The TMP Enterprise already fits that bill pretty well. The boxy nacelles match the boxy shape of most 70s autos, and the design of the torpedo growth on the neck screams of the 70s. The only way you could make it more of a 70s design is to paint it Harvest Gold or Avocado.
 
The TMP Enterprise already fits that bill pretty well. The boxy nacelles match the boxy shape of most 70s autos, and the design of the torpedo growth on the neck screams of the 70s.
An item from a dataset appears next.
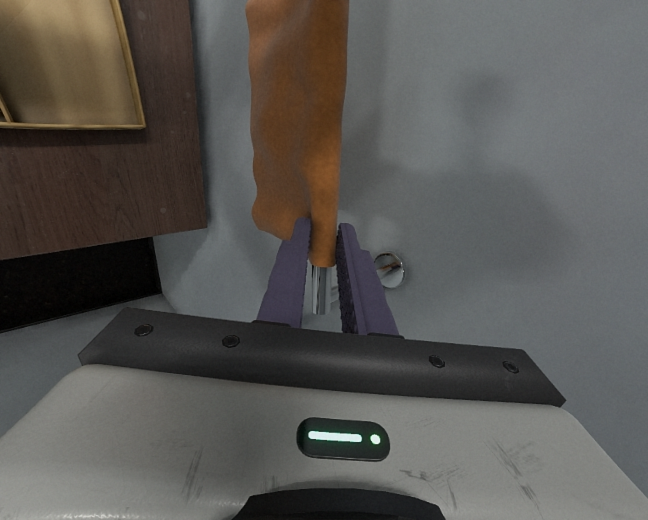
The only way you could make it more of a 70s design is to paint it Harvest Gold or Avocado.

The two primary color choices other than white for refrigerators for at least a decade. :lol: :techman:

The TMP nacelles always remind me of the look of the Ford Mustang II that I regrettably decided to buy in 1977.
 
I kind of remembered them as reaching back into the 1960s, but I can't place such things by memory. They certainly persisted into the 1970s.

The use of rust orange and avocado in costuming are among the things that definitely visually fix TOS in that late 60s/early 70s time period.
 
Nope. I'd always recognize Deco as Deco. And that's at least one period of design that still looks somewhat futuristic. Lando's pad on Bespin was mondo cool, and futuristic as heck, and it was a veritable Deco shrine to Deco itself. It's a shame that style prematurely petered out when it did, (Curse you Great Depression) and that it's never made a bigger comeback.
 
You guys would see a hexagon on an Art Deco piece from the 30s and declare it 70s. :rolleyes:

Doesn't change the fact that the OP is right. It looks like a mid 50's GM product.
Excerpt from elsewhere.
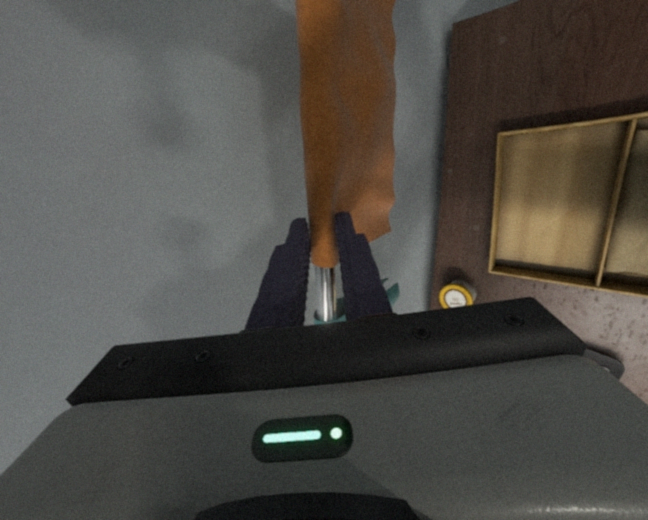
They'd do better to rename it Cruiser C-57-D and use it for the "Forbidden Planet" remake JMS is writing.
 
When the "Star Trek" exhibit opened here at the NASM back in 1992 or thereabouts, one local reporter described the TOS Enterprise as "looking more like some ungainly piece of dental equipment than a spaceship." :lol:

Part of that was the color - the supposed "neutral grey" was always a bit greenish from the first day that Datin delivered the model, and the whole thing did resemble the old green porcelin-and-enamel-metal look of a dentist's exam room from the 1950s or 60s.
 
So now we're deferring to local dumbass reporters who wouldn't know a turbolift from a tribble?

Honestly, you haven't the standing nor have you ever demonstrated the life experience to be taken seriously when calling someone who's gainfully employed as a newspaper reporter a "dumbass."
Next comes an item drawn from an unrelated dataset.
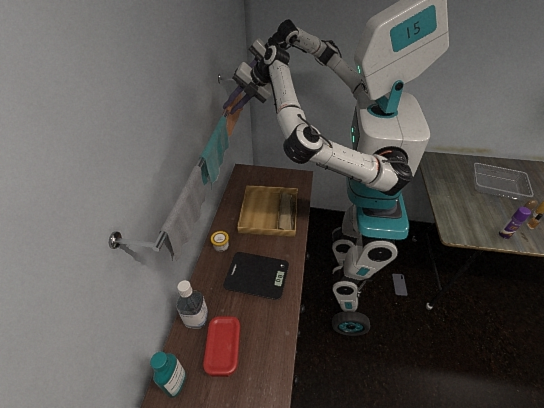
A more reasonable question would be why "we" should defer to you on any matter of artistic taste whatever.

The guy was observant, and defensiveness on behalf of a fetishistic attachment to a design doesn't do anything to deflect that.
 
So now we're deferring to local dumbass reporters who wouldn't know a turbolift from a tribble?

I'd rather a local reporter know the difference between the mayor and the city manger than a turbolift and a tribble. And since when does not knowing the difference between to arcane pieces of Trek qualify someone as a "dumbass"?

Once again, hyperbole at its worst.
 
So who died and made you the arbiter of this stuff?

The same could be asked of you.

Exactly so. All this reporter had to say in order to be labeled a "dumbass" was to make a flippant observation about an effects miniature. That's peanuts to the kind of generalized pronouncements that come down from some trufans about designs and decisions that they don't personally agree with. And that's been the daily norm around here ever since Paramount decided that maybe Star Trek might not have failed beyond all redemption and decided to spend a whole lot of money and let people who know something about making post-1985-era movies give it a go.

If I had a dollar for every time some "dumbass" has declared that "Abrams and his people don't know what they're doing" simply because the filmmakers have done something that a poster doesn't like, I could make an episode of TOS.